In 2021, LSE100 will again provide every new LSE undergraduate with a course on AI which foregrounds ethical, social and political challenges. But now, we’ll have the opportunity to have every student read On the dangers of stochastic parrots. It’s a perfect match: the authors’ clear explanation of the technical challenges involved in creating large language models, along with both environmental and bias concerns, will be of great value to our students. A quick unearned thank-you, then, to Google for bringing this important paper to everyone’s attention. Two thousand students might have missed out. It’s Malibu all over again – and for a sense of how that turns out, be aware that Streisand lost the lawsuit, and the photograph in question is plastered everywhere from Wikipedia to the top of this very page.
Stochastic Parrots raises at least two of the most important issues with giant language models. These language models are increasingly good at generating human-like text. But this comes with a significant environmental cost in the energy drain of training massive models, and with the very real risk that as these models get better at emulating human writing, they will at the same time learn to mimic, replicate and reinforce our biases.
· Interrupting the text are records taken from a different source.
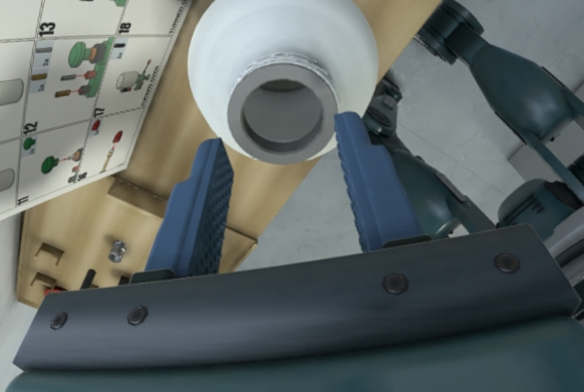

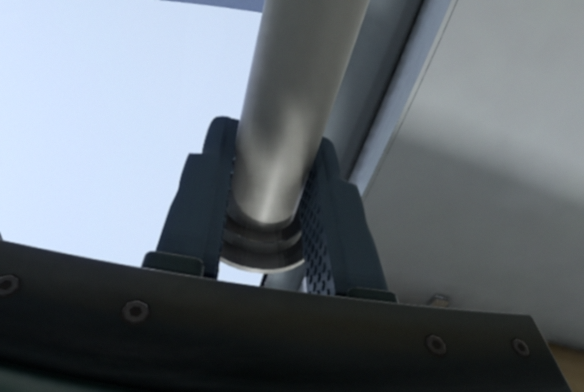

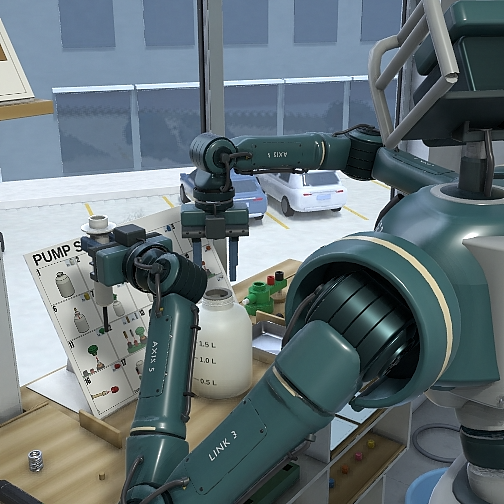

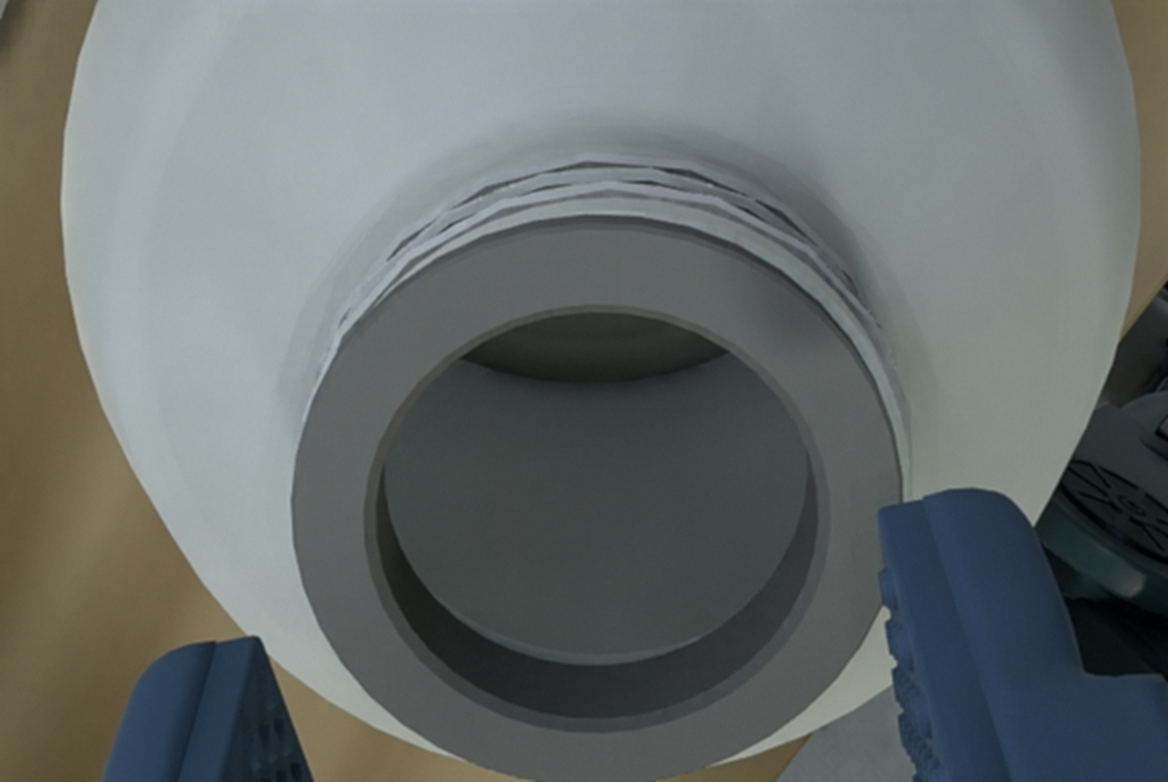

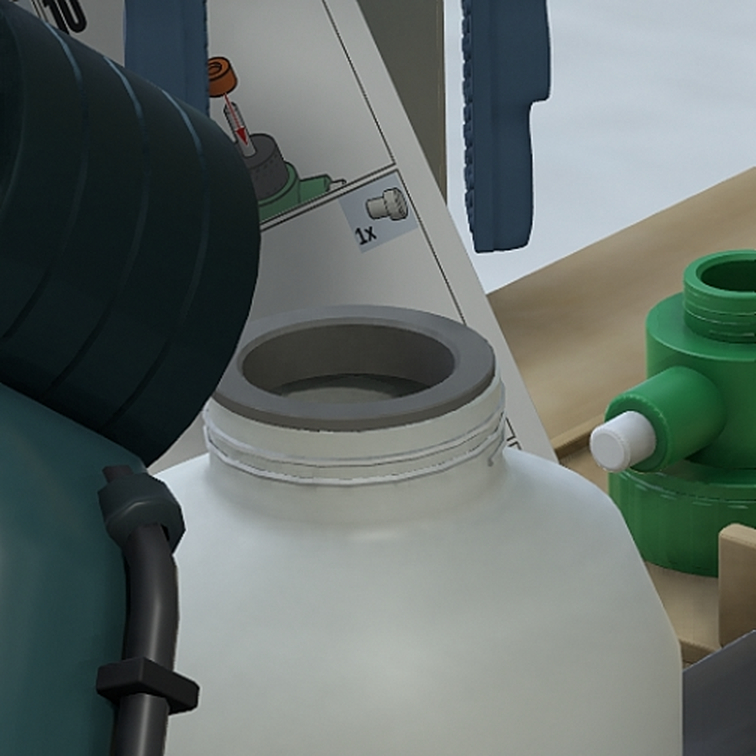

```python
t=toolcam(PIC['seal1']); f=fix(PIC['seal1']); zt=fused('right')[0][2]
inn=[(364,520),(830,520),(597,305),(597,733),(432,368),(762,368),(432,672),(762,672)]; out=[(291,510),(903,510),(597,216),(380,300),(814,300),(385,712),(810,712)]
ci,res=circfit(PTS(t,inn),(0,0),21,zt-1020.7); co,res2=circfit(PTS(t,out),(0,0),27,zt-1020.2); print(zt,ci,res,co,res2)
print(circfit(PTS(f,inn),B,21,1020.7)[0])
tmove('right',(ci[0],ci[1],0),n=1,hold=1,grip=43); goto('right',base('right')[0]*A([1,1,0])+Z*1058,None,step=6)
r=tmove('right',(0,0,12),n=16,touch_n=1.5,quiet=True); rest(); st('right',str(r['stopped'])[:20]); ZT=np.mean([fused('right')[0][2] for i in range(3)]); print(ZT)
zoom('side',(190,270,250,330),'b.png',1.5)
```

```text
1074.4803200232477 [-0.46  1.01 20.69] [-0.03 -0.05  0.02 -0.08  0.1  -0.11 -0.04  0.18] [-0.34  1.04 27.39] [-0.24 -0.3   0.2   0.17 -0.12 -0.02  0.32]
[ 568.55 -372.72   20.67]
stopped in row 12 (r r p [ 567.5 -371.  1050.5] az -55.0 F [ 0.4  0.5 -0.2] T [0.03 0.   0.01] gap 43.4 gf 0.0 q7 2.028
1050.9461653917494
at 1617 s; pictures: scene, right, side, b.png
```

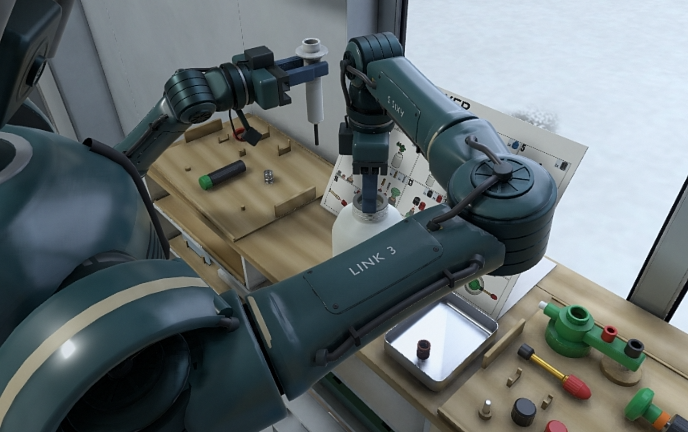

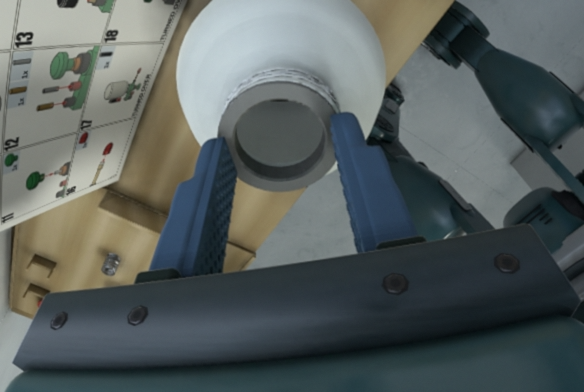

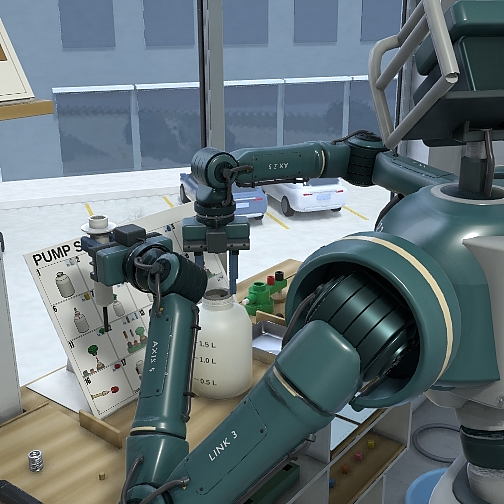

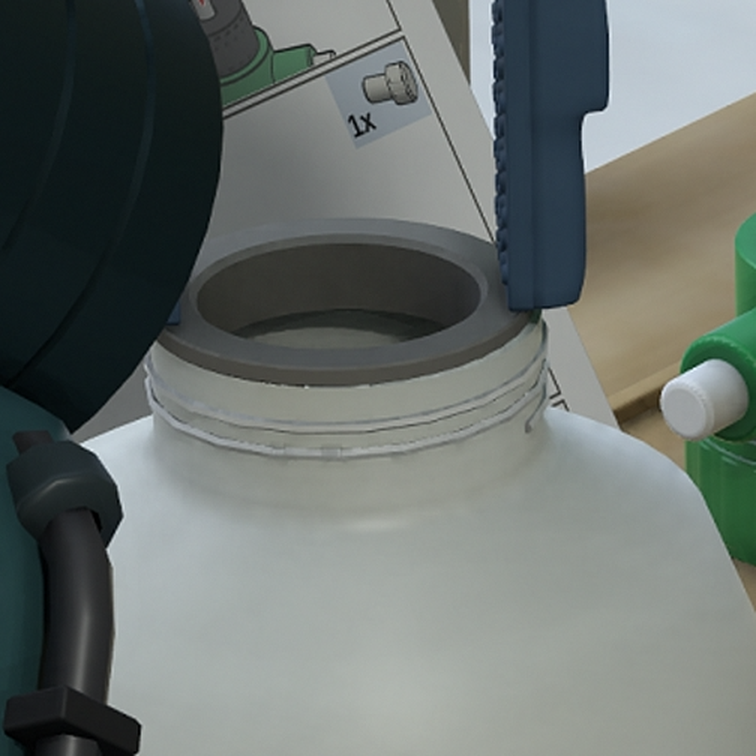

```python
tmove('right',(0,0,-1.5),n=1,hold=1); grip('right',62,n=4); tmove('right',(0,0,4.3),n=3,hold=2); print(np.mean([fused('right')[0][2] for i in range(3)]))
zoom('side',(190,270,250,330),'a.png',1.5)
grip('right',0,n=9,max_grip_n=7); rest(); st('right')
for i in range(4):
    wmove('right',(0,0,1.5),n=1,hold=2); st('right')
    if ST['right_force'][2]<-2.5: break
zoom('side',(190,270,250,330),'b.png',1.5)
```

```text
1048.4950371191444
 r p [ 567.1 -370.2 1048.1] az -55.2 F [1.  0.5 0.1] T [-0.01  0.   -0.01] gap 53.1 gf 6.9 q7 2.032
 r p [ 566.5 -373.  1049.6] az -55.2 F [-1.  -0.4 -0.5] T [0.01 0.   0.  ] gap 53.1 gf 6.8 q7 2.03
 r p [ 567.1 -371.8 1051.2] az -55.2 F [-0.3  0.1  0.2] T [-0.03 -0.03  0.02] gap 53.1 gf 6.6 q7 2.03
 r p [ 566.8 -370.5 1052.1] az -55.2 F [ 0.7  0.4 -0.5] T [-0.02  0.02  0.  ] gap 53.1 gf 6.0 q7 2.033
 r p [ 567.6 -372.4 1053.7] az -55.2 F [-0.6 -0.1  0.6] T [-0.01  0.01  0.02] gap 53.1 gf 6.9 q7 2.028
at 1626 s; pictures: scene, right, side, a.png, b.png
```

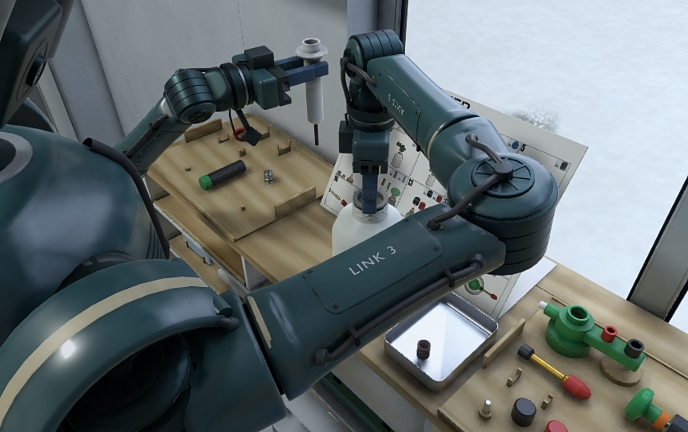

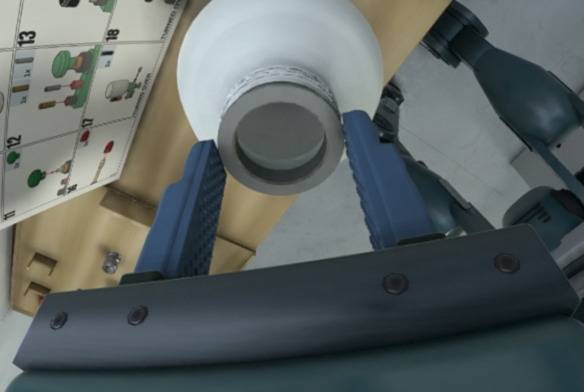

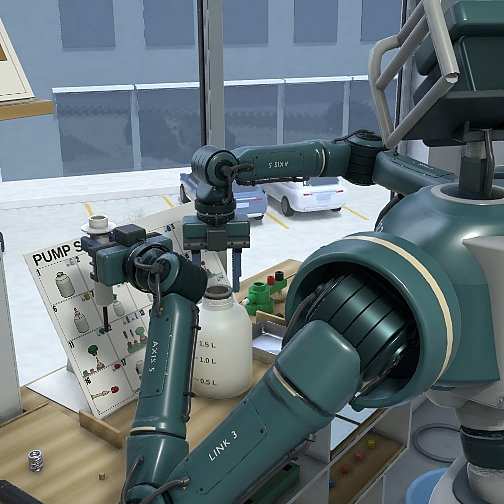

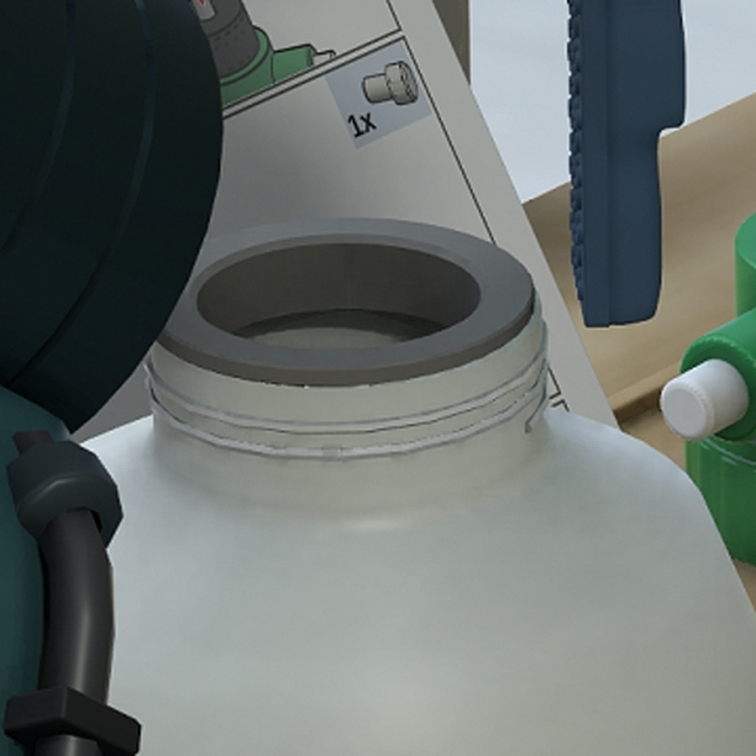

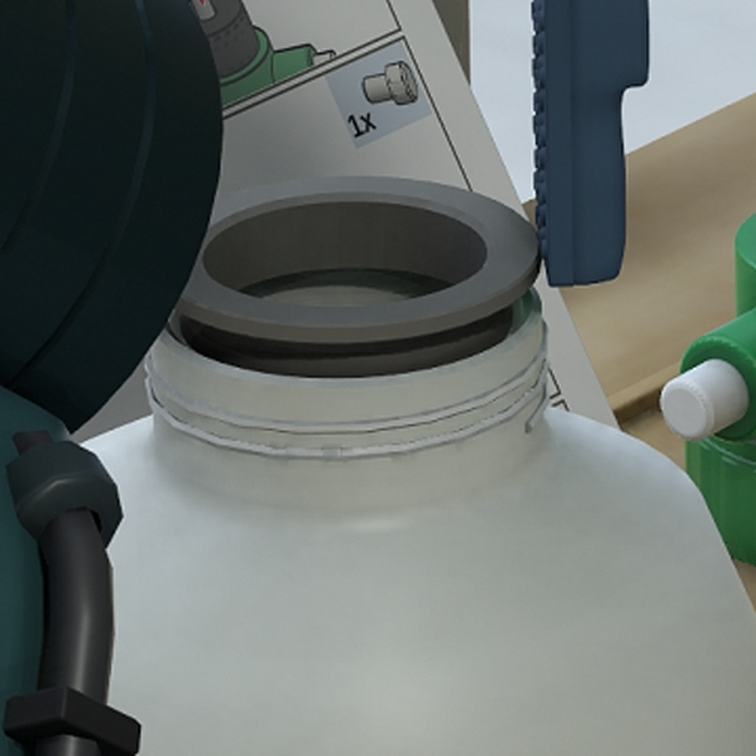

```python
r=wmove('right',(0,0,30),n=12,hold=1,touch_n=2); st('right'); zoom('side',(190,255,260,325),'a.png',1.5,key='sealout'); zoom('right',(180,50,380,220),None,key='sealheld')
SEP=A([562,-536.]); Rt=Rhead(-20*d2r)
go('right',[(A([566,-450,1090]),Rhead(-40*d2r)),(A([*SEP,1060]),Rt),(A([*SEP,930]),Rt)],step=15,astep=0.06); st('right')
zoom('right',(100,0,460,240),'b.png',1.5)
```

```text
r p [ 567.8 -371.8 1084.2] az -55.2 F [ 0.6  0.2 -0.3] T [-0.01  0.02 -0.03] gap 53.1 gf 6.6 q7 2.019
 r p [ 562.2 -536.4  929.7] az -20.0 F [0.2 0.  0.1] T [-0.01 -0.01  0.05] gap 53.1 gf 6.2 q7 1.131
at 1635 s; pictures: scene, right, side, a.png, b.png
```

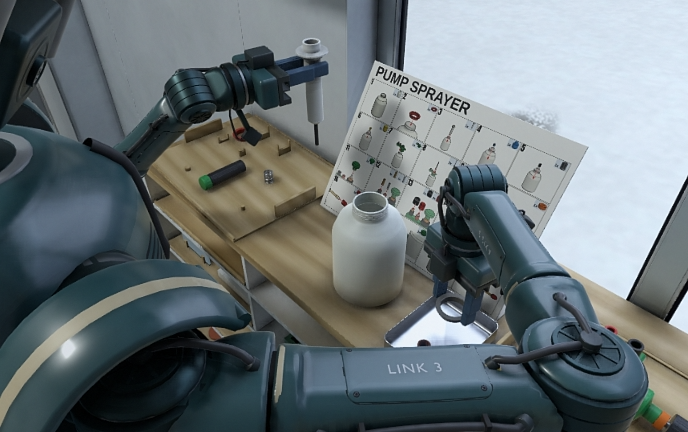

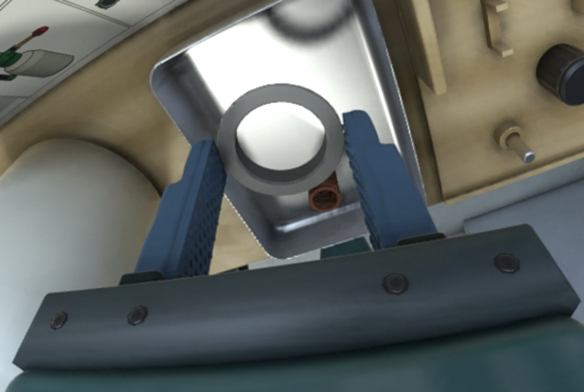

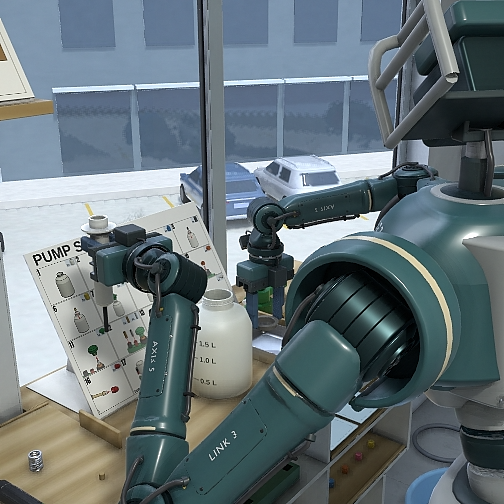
Researchers, including those at OpenAI who created GPT-2 and GPT-3, have also expressed fears about the potential malicious use of the tool, a dual use which I’ve discussed before.
But there is another significant danger to which medical scientists particularly must attend. As language models improve, we are closing in on the ability to train a model on a corpus of existing research to generate research papers which are near-indistinguishable from real research. Over the past few years, at conferences and workshops, I have touted a new list of challenges which form the core of a field of meta-medical science, my personal analogue for David Hilbert’s famed 23 problems of mathematics from 1900. While this list is not quite ready for daylight, it merits saying that the impact of giant language models will be felt, in particular, on one of these problems. I call this the Masquerading Problem.
We know that some studies in the medical literature are fraudulent, using invented data, merely masquerading as genuine reports of medical trials. It would be hubris to assume that we catch all of these. Moreover, many more studies will have some element of evidential masquerade, whether in fudging data, manipulating measures, or misrepresenting the methodological features of a study. The Masquerading Problem asks how good our existing systems (peer review as well as algorithms and tests to detect fake data) are at detecting masquerading of various kinds, and whether we can make our systems more sensitive to fraud and misrepresentation. The proliferation of giant language models – now and in the future – make this task much more challenging. We must ask how robust our systems are at masquerade detection, whether by human deception or by automation.
AI can function as an amplifier. Patterns are detected, replicated, and ultimately those replications are often fed back into the algorithm or into the training data of the next generation of algorithms. Existing biases and harms get amplified along with the rest. Like the observer who wishes to know how the magic trick is done, we’d best pay close attention to exactly what the magician is trying to divert us away from. For that alone, Stochastic Parrots is perhaps 2021’s most required reading.